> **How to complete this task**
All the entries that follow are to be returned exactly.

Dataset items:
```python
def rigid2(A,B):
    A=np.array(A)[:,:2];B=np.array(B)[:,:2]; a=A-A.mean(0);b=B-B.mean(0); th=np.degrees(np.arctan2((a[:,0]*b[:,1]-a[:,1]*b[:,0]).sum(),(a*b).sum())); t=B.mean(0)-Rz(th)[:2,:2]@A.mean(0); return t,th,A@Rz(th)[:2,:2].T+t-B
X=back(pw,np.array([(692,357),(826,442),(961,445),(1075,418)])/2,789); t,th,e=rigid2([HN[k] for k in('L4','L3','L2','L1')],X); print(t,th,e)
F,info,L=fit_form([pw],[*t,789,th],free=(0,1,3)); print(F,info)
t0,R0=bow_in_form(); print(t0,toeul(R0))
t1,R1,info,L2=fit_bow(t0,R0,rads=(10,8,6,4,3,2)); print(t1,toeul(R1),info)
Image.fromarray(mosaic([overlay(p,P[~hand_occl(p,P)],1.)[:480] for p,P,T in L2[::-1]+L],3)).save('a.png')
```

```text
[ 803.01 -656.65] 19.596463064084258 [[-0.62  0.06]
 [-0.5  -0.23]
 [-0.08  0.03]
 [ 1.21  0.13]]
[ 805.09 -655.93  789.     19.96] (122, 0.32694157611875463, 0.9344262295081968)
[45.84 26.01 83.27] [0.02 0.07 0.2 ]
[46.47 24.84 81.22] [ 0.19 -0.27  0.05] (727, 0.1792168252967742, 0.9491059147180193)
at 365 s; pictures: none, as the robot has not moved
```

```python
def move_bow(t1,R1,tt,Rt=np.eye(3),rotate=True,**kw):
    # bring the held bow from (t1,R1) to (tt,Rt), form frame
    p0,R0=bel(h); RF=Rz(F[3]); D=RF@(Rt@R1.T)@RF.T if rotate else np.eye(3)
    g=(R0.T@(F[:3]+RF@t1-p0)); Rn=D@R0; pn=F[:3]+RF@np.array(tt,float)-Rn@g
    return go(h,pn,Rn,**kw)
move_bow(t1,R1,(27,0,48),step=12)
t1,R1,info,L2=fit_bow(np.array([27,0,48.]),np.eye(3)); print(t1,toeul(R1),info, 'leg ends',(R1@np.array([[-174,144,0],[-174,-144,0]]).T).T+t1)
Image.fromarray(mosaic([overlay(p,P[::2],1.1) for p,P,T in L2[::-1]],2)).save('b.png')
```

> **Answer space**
```python
def rigid2(A,B):
    A=np.array(A)[:,:2];B=np.array(B)[:,:2]; a=A-A.mean(0);b=B-B.mean(0); th=np.degrees(np.arctan2((a[:,0]*b[:,1]-a[:,1]*b[:,0]).sum(),(a*b).sum())); t=B.mean(0)-Rz(th)[:2,:2]@A.mean(0); return t,th,A@Rz(th)[:2,:2].T+t-B
X=back(pw,np.array([(692,357),(826,442),(961,445),(1075,418)])/2,789); t,th,e=rigid2([HN[k] for k in('L4','L3','L2','L1')],X); print(t,th,e)
F,info,L=fit_form([pw],[*t,789,th],free=(0,1,3)); print(F,info)
t0,R0=bow_in_form(); print(t0,toeul(R0))
t1,R1,info,L2=fit_bow(t0,R0,rads=(10,8,6,4,3,2)); print(t1,toeul(R1),info)
Image.fromarray(mosaic([overlay(p,P[~hand_occl(p,P)],1.)[:480] for p,P,T in L2[::-1]+L],3)).save('a.png')
```

```text
[ 803.01 -656.65] 19.596463064084258 [[-0.62  0.06]
 [-0.5  -0.23]
 [-0.08  0.03]
 [ 1.21  0.13]]
[ 805.09 -655.93  789.     19.96] (122, 0.32694157611875463, 0.9344262295081968)
[45.84 26.01 83.27] [0.02 0.07 0.2 ]
[46.47 24.84 81.22] [ 0.19 -0.27  0.05] (727, 0.1792168252967742, 0.9491059147180193)
at 365 s; pictures: none, as the robot has not moved
```

```python
def move_bow(t1,R1,tt,Rt=np.eye(3),rotate=True,**kw):
    # bring the held bow from (t1,R1) to (tt,Rt), form frame
    p0,R0=bel(h); RF=Rz(F[3]); D=RF@(Rt@R1.T)@RF.T if rotate else np.eye(3)
    g=(R0.T@(F[:3]+RF@t1-p0)); Rn=D@R0; pn=F[:3]+RF@np.array(tt,float)-Rn@g
    return go(h,pn,Rn,**kw)
move_bow(t1,R1,(27,0,48),step=12)
t1,R1,info,L2=fit_bow(np.array([27,0,48.]),np.eye(3)); print(t1,toeul(R1),info, 'leg ends',(R1@np.array([[-174,144,0],[-174,-144,0]]).T).T+t1)
Image.fromarray(mosaic([overlay(p,P[::2],1.1) for p,P,T in L2[::-1]],2)).save('b.png')
```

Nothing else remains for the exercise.